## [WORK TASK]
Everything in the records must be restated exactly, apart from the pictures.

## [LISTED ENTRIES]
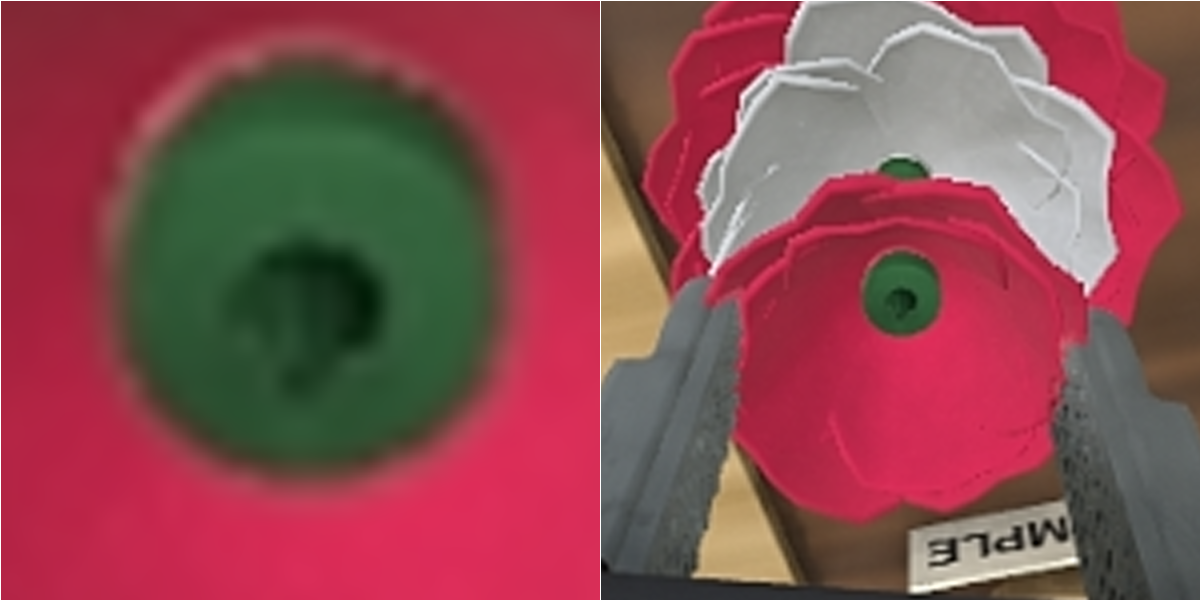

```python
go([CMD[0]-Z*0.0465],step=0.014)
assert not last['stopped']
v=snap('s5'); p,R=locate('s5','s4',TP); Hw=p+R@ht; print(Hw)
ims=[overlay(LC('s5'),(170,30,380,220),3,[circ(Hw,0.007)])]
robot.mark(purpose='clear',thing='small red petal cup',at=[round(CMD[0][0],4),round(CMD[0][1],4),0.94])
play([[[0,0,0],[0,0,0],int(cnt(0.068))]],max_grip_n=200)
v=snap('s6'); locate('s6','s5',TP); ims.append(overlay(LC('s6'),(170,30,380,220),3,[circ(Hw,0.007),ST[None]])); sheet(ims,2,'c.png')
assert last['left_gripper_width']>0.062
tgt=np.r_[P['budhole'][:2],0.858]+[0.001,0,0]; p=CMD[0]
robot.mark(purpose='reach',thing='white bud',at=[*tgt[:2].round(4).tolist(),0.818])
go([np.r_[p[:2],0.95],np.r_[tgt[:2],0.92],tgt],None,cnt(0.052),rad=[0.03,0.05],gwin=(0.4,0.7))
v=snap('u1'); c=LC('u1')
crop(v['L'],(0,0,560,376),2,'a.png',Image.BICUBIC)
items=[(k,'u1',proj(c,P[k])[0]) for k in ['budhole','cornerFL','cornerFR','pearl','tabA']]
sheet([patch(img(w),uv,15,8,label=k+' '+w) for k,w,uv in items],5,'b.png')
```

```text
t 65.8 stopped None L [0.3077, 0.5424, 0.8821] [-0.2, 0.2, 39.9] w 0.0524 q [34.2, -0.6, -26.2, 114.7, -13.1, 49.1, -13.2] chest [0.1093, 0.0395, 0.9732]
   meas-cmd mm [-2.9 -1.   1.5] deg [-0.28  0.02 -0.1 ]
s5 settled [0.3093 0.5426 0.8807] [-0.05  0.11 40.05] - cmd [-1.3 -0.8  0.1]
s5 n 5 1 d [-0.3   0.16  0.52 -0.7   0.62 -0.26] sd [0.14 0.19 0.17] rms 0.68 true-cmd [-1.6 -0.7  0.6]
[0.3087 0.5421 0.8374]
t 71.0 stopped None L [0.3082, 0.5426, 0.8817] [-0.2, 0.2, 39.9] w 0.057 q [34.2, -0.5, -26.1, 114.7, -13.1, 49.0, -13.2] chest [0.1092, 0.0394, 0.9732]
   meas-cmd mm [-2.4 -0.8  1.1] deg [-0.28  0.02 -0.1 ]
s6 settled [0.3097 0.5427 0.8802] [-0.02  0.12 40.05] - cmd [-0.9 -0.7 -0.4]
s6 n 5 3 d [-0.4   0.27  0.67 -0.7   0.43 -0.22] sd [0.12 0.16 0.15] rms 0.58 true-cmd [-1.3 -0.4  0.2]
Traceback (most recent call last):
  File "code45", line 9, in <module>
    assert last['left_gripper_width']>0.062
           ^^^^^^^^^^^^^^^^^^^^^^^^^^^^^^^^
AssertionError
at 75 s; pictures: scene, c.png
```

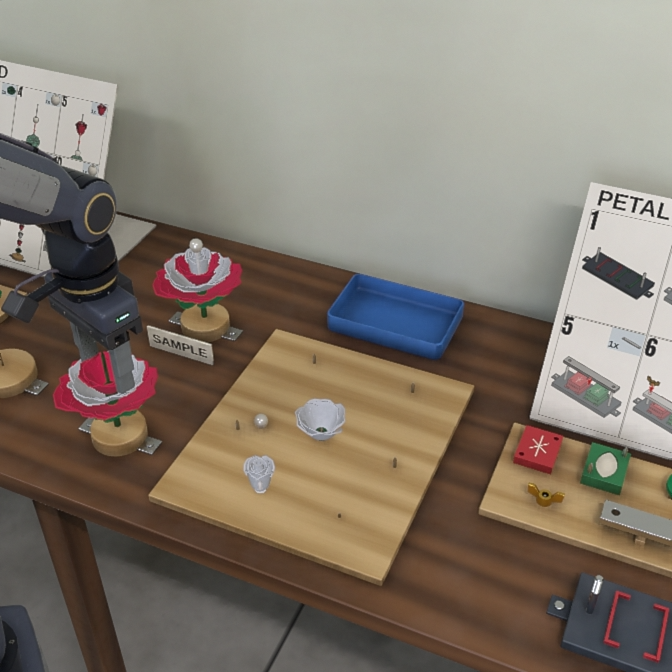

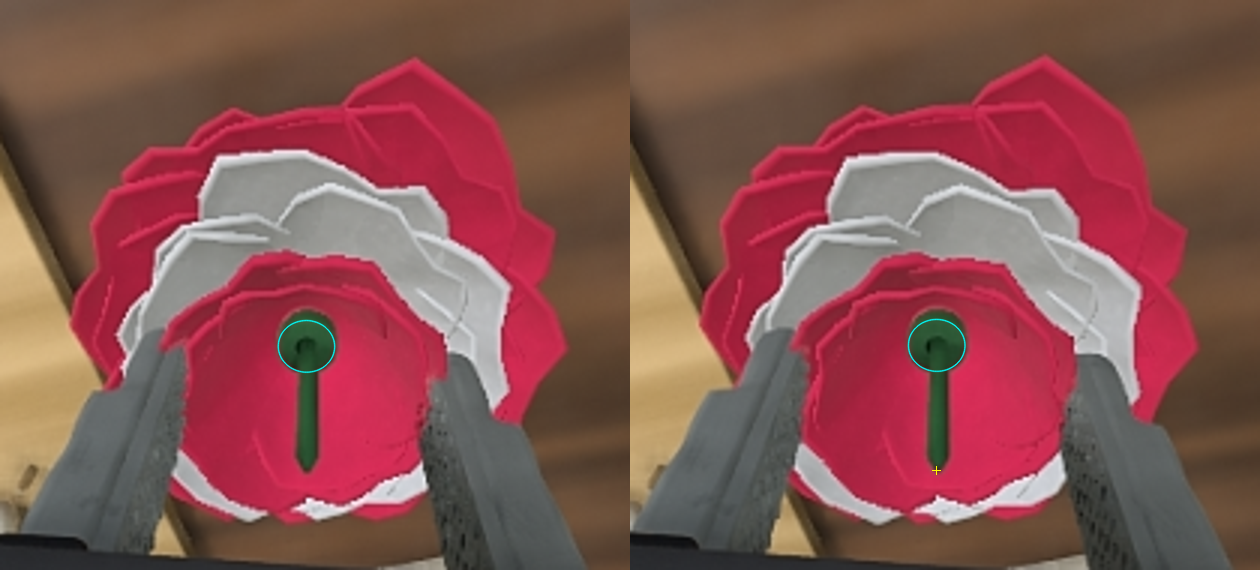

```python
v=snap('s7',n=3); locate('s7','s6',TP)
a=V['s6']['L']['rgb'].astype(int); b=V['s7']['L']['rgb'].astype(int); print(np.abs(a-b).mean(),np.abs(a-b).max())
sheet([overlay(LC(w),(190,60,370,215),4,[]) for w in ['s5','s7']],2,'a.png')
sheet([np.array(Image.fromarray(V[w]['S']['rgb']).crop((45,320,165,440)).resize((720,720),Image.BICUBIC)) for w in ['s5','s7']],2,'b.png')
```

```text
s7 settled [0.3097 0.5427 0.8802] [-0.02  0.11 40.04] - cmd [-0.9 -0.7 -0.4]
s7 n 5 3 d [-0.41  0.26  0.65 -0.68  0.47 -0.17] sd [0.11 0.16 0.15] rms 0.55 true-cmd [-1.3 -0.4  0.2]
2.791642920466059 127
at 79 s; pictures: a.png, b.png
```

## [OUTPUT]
```python
go([CMD[0]-Z*0.0465],step=0.014)
assert not last['stopped']
v=snap('s5'); p,R=locate('s5','s4',TP); Hw=p+R@ht; print(Hw)
ims=[overlay(LC('s5'),(170,30,380,220),3,[circ(Hw,0.007)])]
robot.mark(purpose='clear',thing='small red petal cup',at=[round(CMD[0][0],4),round(CMD[0][1],4),0.94])
play([[[0,0,0],[0,0,0],int(cnt(0.068))]],max_grip_n=200)
v=snap('s6'); locate('s6','s5',TP); ims.append(overlay(LC('s6'),(170,30,380,220),3,[circ(Hw,0.007),ST[None]])); sheet(ims,2,'c.png')
assert last['left_gripper_width']>0.062
tgt=np.r_[P['budhole'][:2],0.858]+[0.001,0,0]; p=CMD[0]
robot.mark(purpose='reach',thing='white bud',at=[*tgt[:2].round(4).tolist(),0.818])
go([np.r_[p[:2],0.95],np.r_[tgt[:2],0.92],tgt],None,cnt(0.052),rad=[0.03,0.05],gwin=(0.4,0.7))
v=snap('u1'); c=LC('u1')
crop(v['L'],(0,0,560,376),2,'a.png',Image.BICUBIC)
items=[(k,'u1',proj(c,P[k])[0]) for k in ['budhole','cornerFL','cornerFR','pearl','tabA']]
sheet([patch(img(w),uv,15,8,label=k+' '+w) for k,w,uv in items],5,'b.png')
```

```text
t 65.8 stopped None L [0.3077, 0.5424, 0.8821] [-0.2, 0.2, 39.9] w 0.0524 q [34.2, -0.6, -26.2, 114.7, -13.1, 49.1, -13.2] chest [0.1093, 0.0395, 0.9732]
   meas-cmd mm [-2.9 -1.   1.5] deg [-0.28  0.02 -0.1 ]
s5 settled [0.3093 0.5426 0.8807] [-0.05  0.11 40.05] - cmd [-1.3 -0.8  0.1]
s5 n 5 1 d [-0.3   0.16  0.52 -0.7   0.62 -0.26] sd [0.14 0.19 0.17] rms 0.68 true-cmd [-1.6 -0.7  0.6]
[0.3087 0.5421 0.8374]
t 71.0 stopped None L [0.3082, 0.5426, 0.8817] [-0.2, 0.2, 39.9] w 0.057 q [34.2, -0.5, -26.1, 114.7, -13.1, 49.0, -13.2] chest [0.1092, 0.0394, 0.9732]
   meas-cmd mm [-2.4 -0.8  1.1] deg [-0.28  0.02 -0.1 ]
s6 settled [0.3097 0.5427 0.8802] [-0.02  0.12 40.05] - cmd [-0.9 -0.7 -0.4]
s6 n 5 3 d [-0.4   0.27  0.67 -0.7   0.43 -0.22] sd [0.12 0.16 0.15] rms 0.58 true-cmd [-1.3 -0.4  0.2]
Traceback (most recent call last):
  File "code45", line 9, in <module>
    assert last['left_gripper_width']>0.062
           ^^^^^^^^^^^^^^^^^^^^^^^^^^^^^^^^
AssertionError
at 75 s; pictures: scene, c.png
```



```python
v=snap('s7',n=3); locate('s7','s6',TP)
a=V['s6']['L']['rgb'].astype(int); b=V['s7']['L']['rgb'].astype(int); print(np.abs(a-b).mean(),np.abs(a-b).max())
sheet([overlay(LC(w),(190,60,370,215),4,[]) for w in ['s5','s7']],2,'a.png')
sheet([np.array(Image.fromarray(V[w]['S']['rgb']).crop((45,320,165,440)).resize((720,720),Image.BICUBIC)) for w in ['s5','s7']],2,'b.png')
```

```text
s7 settled [0.3097 0.5427 0.8802] [-0.02  0.11 40.04] - cmd [-0.9 -0.7 -0.4]
s7 n 5 3 d [-0.41  0.26  0.65 -0.68  0.47 -0.17] sd [0.11 0.16 0.15] rms 0.55 true-cmd [-1.3 -0.4  0.2]
2.791642920466059 127
at 79 s; pictures: a.png, b.png
```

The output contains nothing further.